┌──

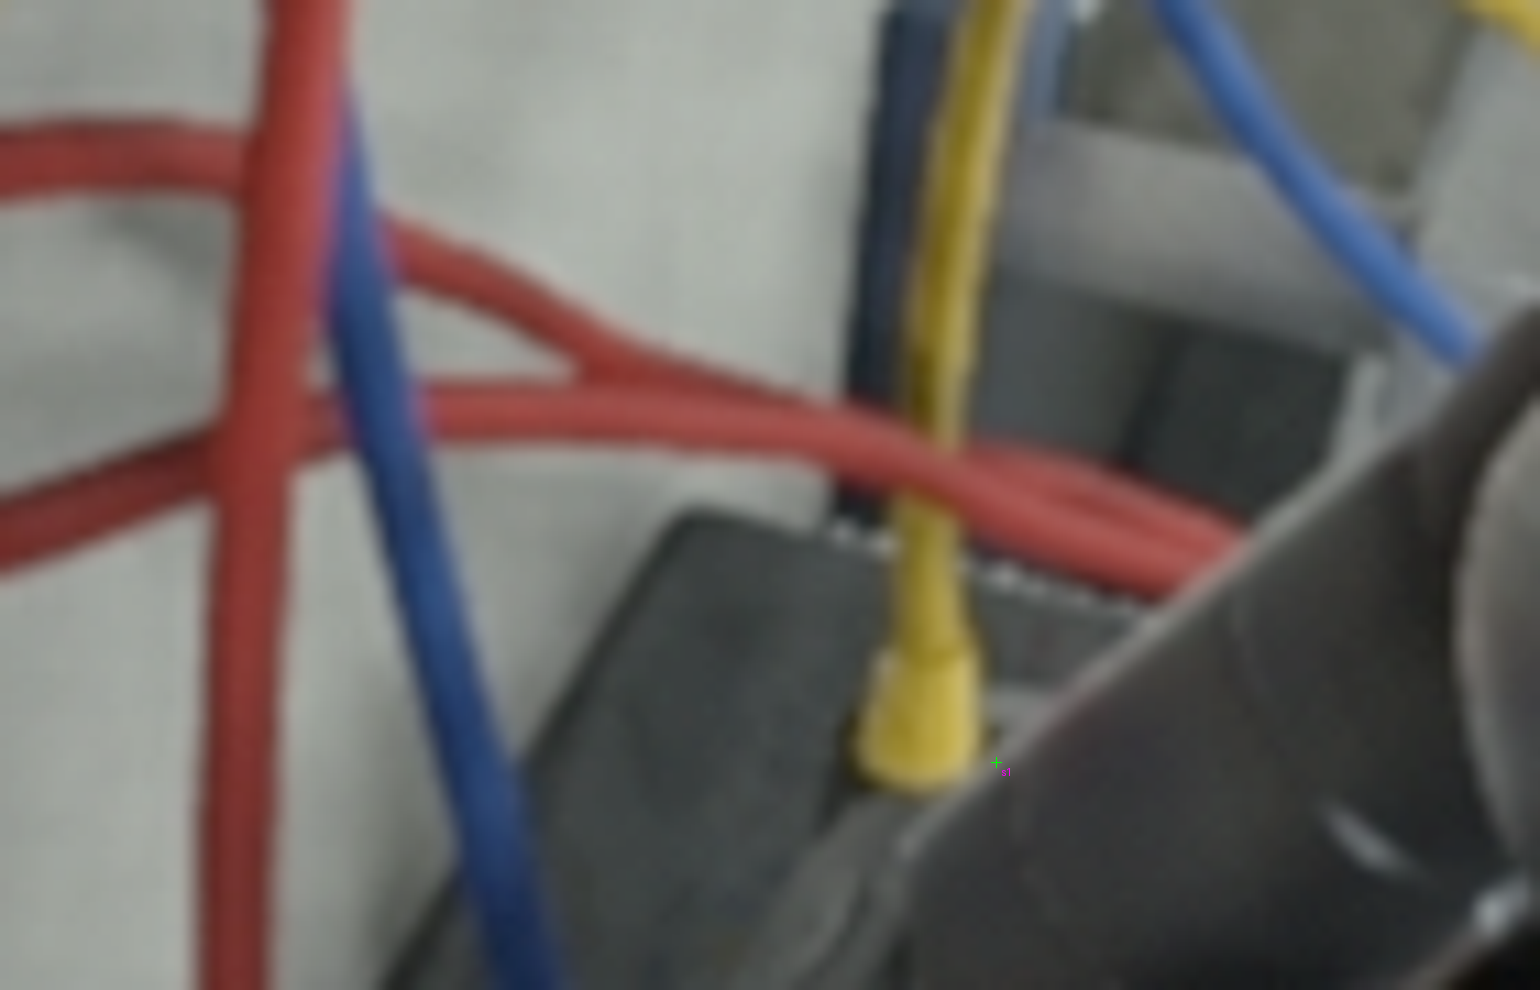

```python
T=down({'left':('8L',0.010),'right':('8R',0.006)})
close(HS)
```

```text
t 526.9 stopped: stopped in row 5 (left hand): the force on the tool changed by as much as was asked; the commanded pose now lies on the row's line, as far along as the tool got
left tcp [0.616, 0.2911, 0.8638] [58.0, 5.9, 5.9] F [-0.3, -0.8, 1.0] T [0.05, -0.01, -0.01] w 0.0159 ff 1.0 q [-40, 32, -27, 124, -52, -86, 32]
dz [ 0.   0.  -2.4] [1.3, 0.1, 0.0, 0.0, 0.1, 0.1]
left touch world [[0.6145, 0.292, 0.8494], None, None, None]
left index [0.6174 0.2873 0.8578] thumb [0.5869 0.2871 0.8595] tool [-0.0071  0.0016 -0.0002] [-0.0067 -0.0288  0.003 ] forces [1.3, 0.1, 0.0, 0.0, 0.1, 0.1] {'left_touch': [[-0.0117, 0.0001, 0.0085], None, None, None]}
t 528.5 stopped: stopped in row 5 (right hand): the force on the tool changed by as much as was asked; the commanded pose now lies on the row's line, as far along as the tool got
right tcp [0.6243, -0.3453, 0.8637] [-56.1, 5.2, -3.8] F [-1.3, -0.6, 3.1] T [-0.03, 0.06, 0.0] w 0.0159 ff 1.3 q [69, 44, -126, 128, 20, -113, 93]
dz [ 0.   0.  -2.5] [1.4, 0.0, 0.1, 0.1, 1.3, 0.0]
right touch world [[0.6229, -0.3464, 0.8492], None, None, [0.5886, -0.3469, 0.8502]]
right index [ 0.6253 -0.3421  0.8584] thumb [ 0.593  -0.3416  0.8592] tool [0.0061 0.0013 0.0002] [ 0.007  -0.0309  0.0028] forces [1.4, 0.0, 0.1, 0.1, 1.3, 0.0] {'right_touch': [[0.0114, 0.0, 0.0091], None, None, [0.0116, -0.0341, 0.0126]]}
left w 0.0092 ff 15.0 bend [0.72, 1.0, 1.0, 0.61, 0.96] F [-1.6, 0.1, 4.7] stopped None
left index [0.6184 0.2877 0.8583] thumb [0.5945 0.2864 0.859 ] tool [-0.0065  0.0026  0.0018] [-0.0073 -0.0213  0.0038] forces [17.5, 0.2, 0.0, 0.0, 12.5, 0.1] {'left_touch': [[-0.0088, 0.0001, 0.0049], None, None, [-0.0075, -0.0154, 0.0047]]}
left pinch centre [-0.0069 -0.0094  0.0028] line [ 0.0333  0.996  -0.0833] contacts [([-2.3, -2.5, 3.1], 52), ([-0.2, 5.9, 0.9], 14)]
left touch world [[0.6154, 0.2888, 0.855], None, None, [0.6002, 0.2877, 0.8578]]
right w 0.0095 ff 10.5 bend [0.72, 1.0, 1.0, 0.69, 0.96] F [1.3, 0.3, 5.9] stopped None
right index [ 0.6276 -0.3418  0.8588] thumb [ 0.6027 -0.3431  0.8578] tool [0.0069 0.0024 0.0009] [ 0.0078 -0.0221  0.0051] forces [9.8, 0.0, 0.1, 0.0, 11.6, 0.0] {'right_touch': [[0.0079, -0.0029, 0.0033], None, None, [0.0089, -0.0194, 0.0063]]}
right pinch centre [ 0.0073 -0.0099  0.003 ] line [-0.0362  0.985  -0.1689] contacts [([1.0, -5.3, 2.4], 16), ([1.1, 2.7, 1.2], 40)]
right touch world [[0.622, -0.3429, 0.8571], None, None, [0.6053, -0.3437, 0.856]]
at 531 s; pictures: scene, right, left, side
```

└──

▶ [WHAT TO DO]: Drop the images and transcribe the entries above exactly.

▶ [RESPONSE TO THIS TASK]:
```python
T=down({'left':('8L',0.010),'right':('8R',0.006)})
close(HS)
```

```text
t 526.9 stopped: stopped in row 5 (left hand): the force on the tool changed by as much as was asked; the commanded pose now lies on the row's line, as far along as the tool got
left tcp [0.616, 0.2911, 0.8638] [58.0, 5.9, 5.9] F [-0.3, -0.8, 1.0] T [0.05, -0.01, -0.01] w 0.0159 ff 1.0 q [-40, 32, -27, 124, -52, -86, 32]
dz [ 0.   0.  -2.4] [1.3, 0.1, 0.0, 0.0, 0.1, 0.1]
left touch world [[0.6145, 0.292, 0.8494], None, None, None]
left index [0.6174 0.2873 0.8578] thumb [0.5869 0.2871 0.8595] tool [-0.0071  0.0016 -0.0002] [-0.0067 -0.0288  0.003 ] forces [1.3, 0.1, 0.0, 0.0, 0.1, 0.1] {'left_touch': [[-0.0117, 0.0001, 0.0085], None, None, None]}
t 528.5 stopped: stopped in row 5 (right hand): the force on the tool changed by as much as was asked; the commanded pose now lies on the row's line, as far along as the tool got
right tcp [0.6243, -0.3453, 0.8637] [-56.1, 5.2, -3.8] F [-1.3, -0.6, 3.1] T [-0.03, 0.06, 0.0] w 0.0159 ff 1.3 q [69, 44, -126, 128, 20, -113, 93]
dz [ 0.   0.  -2.5] [1.4, 0.0, 0.1, 0.1, 1.3, 0.0]
right touch world [[0.6229, -0.3464, 0.8492], None, None, [0.5886, -0.3469, 0.8502]]
right index [ 0.6253 -0.3421  0.8584] thumb [ 0.593  -0.3416  0.8592] tool [0.0061 0.0013 0.0002] [ 0.007  -0.0309  0.0028] forces [1.4, 0.0, 0.1, 0.1, 1.3, 0.0] {'right_touch': [[0.0114, 0.0, 0.0091], None, None, [0.0116, -0.0341, 0.0126]]}
left w 0.0092 ff 15.0 bend [0.72, 1.0, 1.0, 0.61, 0.96] F [-1.6, 0.1, 4.7] stopped None
left index [0.6184 0.2877 0.8583] thumb [0.5945 0.2864 0.859 ] tool [-0.0065  0.0026  0.0018] [-0.0073 -0.0213  0.0038] forces [17.5, 0.2, 0.0, 0.0, 12.5, 0.1] {'left_touch': [[-0.0088, 0.0001, 0.0049], None, None, [-0.0075, -0.0154, 0.0047]]}
left pinch centre [-0.0069 -0.0094  0.0028] line [ 0.0333  0.996  -0.0833] contacts [([-2.3, -2.5, 3.1], 52), ([-0.2, 5.9, 0.9], 14)]
left touch world [[0.6154, 0.2888, 0.855], None, None, [0.6002, 0.2877, 0.8578]]
right w 0.0095 ff 10.5 bend [0.72, 1.0, 1.0, 0.69, 0.96] F [1.3, 0.3, 5.9] stopped None
right index [ 0.6276 -0.3418  0.8588] thumb [ 0.6027 -0.3431  0.8578] tool [0.0069 0.0024 0.0009] [ 0.0078 -0.0221  0.0051] forces [9.8, 0.0, 0.1, 0.0, 11.6, 0.0] {'right_touch': [[0.0079, -0.0029, 0.0033], None, None, [0.0089, -0.0194, 0.0063]]}
right pinch centre [ 0.0073 -0.0099  0.003 ] line [-0.0362  0.985  -0.1689] contacts [([1.0, -5.3, 2.4], 16), ([1.1, 2.7, 1.2], 40)]
right touch world [[0.622, -0.3429, 0.8571], None, None, [0.6053, -0.3437, 0.856]]
at 531 s; pictures: scene, right, left, side
```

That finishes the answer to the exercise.